With her software, Sweeney can gather the key data with just a little Web surfing. She starts with a filter that searches for documents likely to be résumés and then extracts the key data values--name, social security number, address, and date of birth. Résumés are found in a two-part process: first, a program Sweeney wrote last year finds long lists of names. Then a specialized Google search filter looks for résumés associated with those names that contain Social Security numbers.

Social Security numbers and the other needed fields, such as birth date, are isolated using a combination of techniques. For example, dates can be formatted in several different ways, but there are now standard techniques for parsing them.
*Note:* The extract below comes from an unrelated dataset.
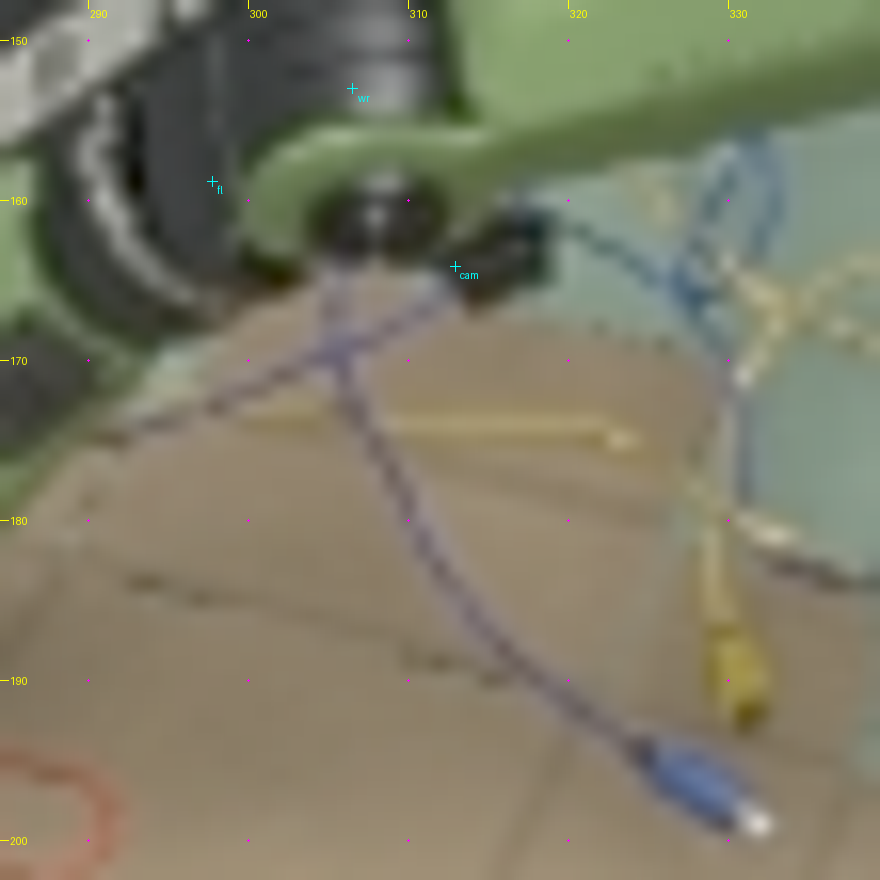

If a résumé has all the needed data except a birth date, the software grabs it from one of the many sites that offer them, such as Anybirthday.com. Social Security numbers have a distinctive format: nnn-nn-nnnn. Another program of Sweeney's, SSN Watch, checks the numbers that are found.

How important are those Social Security numbers? Last September, the commissioner of the U.S. Federal Trade Commission told Congress that they play "a pivotal role in identity theft. Identity thieves use the Social Security number as a key to access the financial benefits available to their victims."

Obviously, if people are posting their Social Security numbers to the Web, and if doing so leaves them highly vulnerable to identity theft, then they ought to stop. Sweeney's work addressed that issue. The Identity Angel project, which she launched earlier this year, looks for e-mail addresses in those résumés, and sends individuals automated notices that their identity information was found online. She says a follow-up study showed that more than 90 percent of the people subsequently removed the information from the Web.

Nonetheless, even with a digital Samaritan patrolling the ether, U.S. identities remain at risk. A November study by the U.S. Government Accountability Office found that "Social Security numbers appear in any number of records exposed to public view almost everywhere in the nation, primarily at the state and local levels of government."

The GAO reported that many states and hundreds of the nation's 3141 counties put Social Security numbers directly on the Internet and that "this could affect millions of people." The agency concluded that the risk of exposure for Social Security numbers in public records "is highly variable and difficult for any one individual to anticipate or prevent."

That risk is much lower across the Atlantic, where a 1995 European Union directive on data privacy ensures that personal data is kept secret by default.

According to Stephen J. Kobrin, a professor of multinational management at the University of Pennsylvania, in Philadelphia, this represents a fundamental difference between the United States and Europe. "In America privacy is seen as an alienable commodity subject to the market," he wrote in 2002 report. In contrast, he says, in Europe, privacy is considered to be "a fundamental human right." Not only do explicit privacy statutes exist there, but they are also enforced by dedicated regulatory agencies.

In other words, the current U.S. crisis of identity theft is a result of policy choices that Americans have made, sometimes implicitly, sometimes explicitly. They are choices that can be revisited anytime.